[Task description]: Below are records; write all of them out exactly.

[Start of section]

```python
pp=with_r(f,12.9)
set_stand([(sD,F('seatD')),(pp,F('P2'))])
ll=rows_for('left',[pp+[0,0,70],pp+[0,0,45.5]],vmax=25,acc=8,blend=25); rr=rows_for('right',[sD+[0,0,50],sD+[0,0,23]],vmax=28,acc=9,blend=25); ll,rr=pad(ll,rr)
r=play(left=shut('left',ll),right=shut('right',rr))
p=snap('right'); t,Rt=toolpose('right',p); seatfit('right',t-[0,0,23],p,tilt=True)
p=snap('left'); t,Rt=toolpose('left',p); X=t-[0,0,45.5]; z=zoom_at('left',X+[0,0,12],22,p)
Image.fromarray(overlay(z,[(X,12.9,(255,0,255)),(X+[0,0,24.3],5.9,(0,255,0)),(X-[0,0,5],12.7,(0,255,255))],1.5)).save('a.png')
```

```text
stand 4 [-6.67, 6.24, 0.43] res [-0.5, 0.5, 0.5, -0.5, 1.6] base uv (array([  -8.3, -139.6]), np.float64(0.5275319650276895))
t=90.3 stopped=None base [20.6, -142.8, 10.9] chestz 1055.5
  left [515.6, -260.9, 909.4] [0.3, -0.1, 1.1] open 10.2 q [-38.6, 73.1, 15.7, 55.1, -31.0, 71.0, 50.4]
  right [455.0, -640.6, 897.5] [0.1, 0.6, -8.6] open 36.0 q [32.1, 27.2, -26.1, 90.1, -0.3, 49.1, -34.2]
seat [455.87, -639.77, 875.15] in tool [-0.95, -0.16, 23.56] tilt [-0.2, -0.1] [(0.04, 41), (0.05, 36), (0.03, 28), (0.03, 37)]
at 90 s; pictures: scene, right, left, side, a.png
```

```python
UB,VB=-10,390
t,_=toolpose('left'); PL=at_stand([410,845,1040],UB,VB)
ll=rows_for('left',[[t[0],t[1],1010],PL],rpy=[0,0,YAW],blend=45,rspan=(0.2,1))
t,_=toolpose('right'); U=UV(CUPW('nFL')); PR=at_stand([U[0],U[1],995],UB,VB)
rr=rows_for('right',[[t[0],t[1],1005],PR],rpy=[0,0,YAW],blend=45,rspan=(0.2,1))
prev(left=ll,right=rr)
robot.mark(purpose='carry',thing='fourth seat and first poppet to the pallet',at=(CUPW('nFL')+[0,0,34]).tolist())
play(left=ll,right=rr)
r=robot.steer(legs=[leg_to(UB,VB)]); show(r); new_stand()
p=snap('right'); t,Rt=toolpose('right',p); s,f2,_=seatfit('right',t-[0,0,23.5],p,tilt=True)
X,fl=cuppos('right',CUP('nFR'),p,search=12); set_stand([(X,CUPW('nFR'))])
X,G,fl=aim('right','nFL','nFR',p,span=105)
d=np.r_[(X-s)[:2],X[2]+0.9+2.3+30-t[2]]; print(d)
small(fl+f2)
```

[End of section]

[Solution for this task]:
```python
pp=with_r(f,12.9)
set_stand([(sD,F('seatD')),(pp,F('P2'))])
ll=rows_for('left',[pp+[0,0,70],pp+[0,0,45.5]],vmax=25,acc=8,blend=25); rr=rows_for('right',[sD+[0,0,50],sD+[0,0,23]],vmax=28,acc=9,blend=25); ll,rr=pad(ll,rr)
r=play(left=shut('left',ll),right=shut('right',rr))
p=snap('right'); t,Rt=toolpose('right',p); seatfit('right',t-[0,0,23],p,tilt=True)
p=snap('left'); t,Rt=toolpose('left',p); X=t-[0,0,45.5]; z=zoom_at('left',X+[0,0,12],22,p)
Image.fromarray(overlay(z,[(X,12.9,(255,0,255)),(X+[0,0,24.3],5.9,(0,255,0)),(X-[0,0,5],12.7,(0,255,255))],1.5)).save('a.png')
```

```text
stand 4 [-6.67, 6.24, 0.43] res [-0.5, 0.5, 0.5, -0.5, 1.6] base uv (array([  -8.3, -139.6]), np.float64(0.5275319650276895))
t=90.3 stopped=None base [20.6, -142.8, 10.9] chestz 1055.5
  left [515.6, -260.9, 909.4] [0.3, -0.1, 1.1] open 10.2 q [-38.6, 73.1, 15.7, 55.1, -31.0, 71.0, 50.4]
  right [455.0, -640.6, 897.5] [0.1, 0.6, -8.6] open 36.0 q [32.1, 27.2, -26.1, 90.1, -0.3, 49.1, -34.2]
seat [455.87, -639.77, 875.15] in tool [-0.95, -0.16, 23.56] tilt [-0.2, -0.1] [(0.04, 41), (0.05, 36), (0.03, 28), (0.03, 37)]
at 90 s; pictures: scene, right, left, side, a.png
```

```python
UB,VB=-10,390
t,_=toolpose('left'); PL=at_stand([410,845,1040],UB,VB)
ll=rows_for('left',[[t[0],t[1],1010],PL],rpy=[0,0,YAW],blend=45,rspan=(0.2,1))
t,_=toolpose('right'); U=UV(CUPW('nFL')); PR=at_stand([U[0],U[1],995],UB,VB)
rr=rows_for('right',[[t[0],t[1],1005],PR],rpy=[0,0,YAW],blend=45,rspan=(0.2,1))
prev(left=ll,right=rr)
robot.mark(purpose='carry',thing='fourth seat and first poppet to the pallet',at=(CUPW('nFL')+[0,0,34]).tolist())
play(left=ll,right=rr)
r=robot.steer(legs=[leg_to(UB,VB)]); show(r); new_stand()
p=snap('right'); t,Rt=toolpose('right',p); s,f2,_=seatfit('right',t-[0,0,23.5],p,tilt=True)
X,fl=cuppos('right',CUP('nFR'),p,search=12); set_stand([(X,CUPW('nFR'))])
X,G,fl=aim('right','nFL','nFR',p,span=105)
d=np.r_[(X-s)[:2],X[2]+0.9+2.3+30-t[2]]; print(d)
small(fl+f2)
```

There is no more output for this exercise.